> On Jan 31, 2017, at 2:04 PM, Xiaodi Wu via swift-evolution
> <[email protected]> wrote:
>
> Therefore I'd conclude that `arr[upTo: i]` is the most consistent spelling.
> It also yields the sensible result that `arr[from: i][upTo: j] == arr[upTo:
> j][from: i] == arr[i..<j]`.
There's a lot I dislike about `subscript(upTo/through/from:)`:
1. We have not previously been very satisfied with how understandable these
labels areāfor instance, we fiddled around with them a lot when we were looking
at `stride(from:to/through:by:)` in Swift 3, and eventually settled on the
originals because we couldn't find anything better. I don't think entrenching
them further makes very much sense.
2. The fact that you *can* write `arr[from: i][upTo: j]`, and that this is
equivalent to both `arr[upTo: j][from: i]` and `arr[i..<j]`, seems a bit weird.
We aren't typically in the habit of providing redundant APIs like this.
3. Neither Stdlib nor the Apple frameworks currently contain *any* labeled
subscripts, so this design would be unprecedented in the core language.
4. After a new programmer learns about subscripting with two-sided ranges,
removing one of the bounds is a straightforward extension of what they already
know. The argument label solution is more ad-hoc.
5. The argument label solution solves the immediate problem, but doesn't give
us anything else.
To understand what I mean by #5, consider the implementation. The plan is to
introduce a `RangeExpression` protocol:
protocol RangeExpression {
associatedtype Bound: Comparable
func relative<C: Collection(to collection: C) where C.Index ==
Bound -> Range<Bound>
}
And then reduce the many manually-generated variants of `subscript(_:
Range<Index>)` in `Collection` to just two:
protocol Collection {
...
subscript(bounds: Range<Index>) -> SubSequence { get }
...
}
extension Collection {
...
subscript<Bounds: RangeExpression>(bounds: Bounds) where
Bounds.Bound == Index -> SubSequence {
return self[bounds.relative(to: self)]
}
...
}
This design would automatically, source-compatibly, handle several different
existing types you can slice with:
* ClosedRange
* CountableRange
* CountableClosedRange
Plus the new types associated with incomplete ranges:
* IncompleteRange
* IncompleteClosedRange
Plus anything else we, or users, might want to add. For instance, I have a
prototype built on `RangeExpression` which lets you write things like:
myString[.startIndex + 1 ..< .endIndex - 1]
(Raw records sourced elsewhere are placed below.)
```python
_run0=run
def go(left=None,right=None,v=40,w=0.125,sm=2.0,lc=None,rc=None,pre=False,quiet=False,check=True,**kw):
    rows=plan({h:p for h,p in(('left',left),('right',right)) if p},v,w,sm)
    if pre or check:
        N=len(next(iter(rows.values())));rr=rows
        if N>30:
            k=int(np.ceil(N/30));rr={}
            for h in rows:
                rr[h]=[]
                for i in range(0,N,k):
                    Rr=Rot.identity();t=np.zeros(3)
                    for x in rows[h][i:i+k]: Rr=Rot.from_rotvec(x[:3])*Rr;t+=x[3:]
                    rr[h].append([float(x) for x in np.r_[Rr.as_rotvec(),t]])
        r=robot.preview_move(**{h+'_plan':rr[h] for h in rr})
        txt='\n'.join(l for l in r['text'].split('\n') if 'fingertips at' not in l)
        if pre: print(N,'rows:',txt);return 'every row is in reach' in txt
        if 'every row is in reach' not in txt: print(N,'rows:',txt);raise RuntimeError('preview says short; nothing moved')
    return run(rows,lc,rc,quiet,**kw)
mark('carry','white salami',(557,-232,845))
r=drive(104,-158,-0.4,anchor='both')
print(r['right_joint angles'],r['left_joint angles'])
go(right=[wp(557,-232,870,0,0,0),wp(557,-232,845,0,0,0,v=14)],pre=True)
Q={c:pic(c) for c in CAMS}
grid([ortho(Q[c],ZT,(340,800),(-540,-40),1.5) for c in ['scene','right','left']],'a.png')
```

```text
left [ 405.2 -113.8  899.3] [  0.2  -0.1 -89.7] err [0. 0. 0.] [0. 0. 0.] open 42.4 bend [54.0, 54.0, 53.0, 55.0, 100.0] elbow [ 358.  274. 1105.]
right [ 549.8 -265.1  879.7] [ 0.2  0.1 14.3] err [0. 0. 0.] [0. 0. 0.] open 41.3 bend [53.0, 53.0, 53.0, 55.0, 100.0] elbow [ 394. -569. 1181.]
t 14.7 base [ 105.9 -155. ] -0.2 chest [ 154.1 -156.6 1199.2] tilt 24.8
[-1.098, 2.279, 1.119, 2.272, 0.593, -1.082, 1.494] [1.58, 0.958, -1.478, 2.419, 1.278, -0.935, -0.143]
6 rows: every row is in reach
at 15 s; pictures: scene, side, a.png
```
This strikes me as a pretty cool thing that some people might want.
Similarly, IncompleteRange and IncompleteClosedRange can most likely be put to
other uses. They could easily fill a gap in `switch` statements, which don't
have a good way to express open-ended comparisons except with a `where` clause.
As some have mentioned, when applied to a `Strideable` type they *could* be
treated as infinite sequences, although it's not clear if we really want to do
that. And, you know, sometimes you really *do* have a case where one or both
bounds of a range may be missing in some cases; incomplete ranges are a
built-in, batteries-included way to model that.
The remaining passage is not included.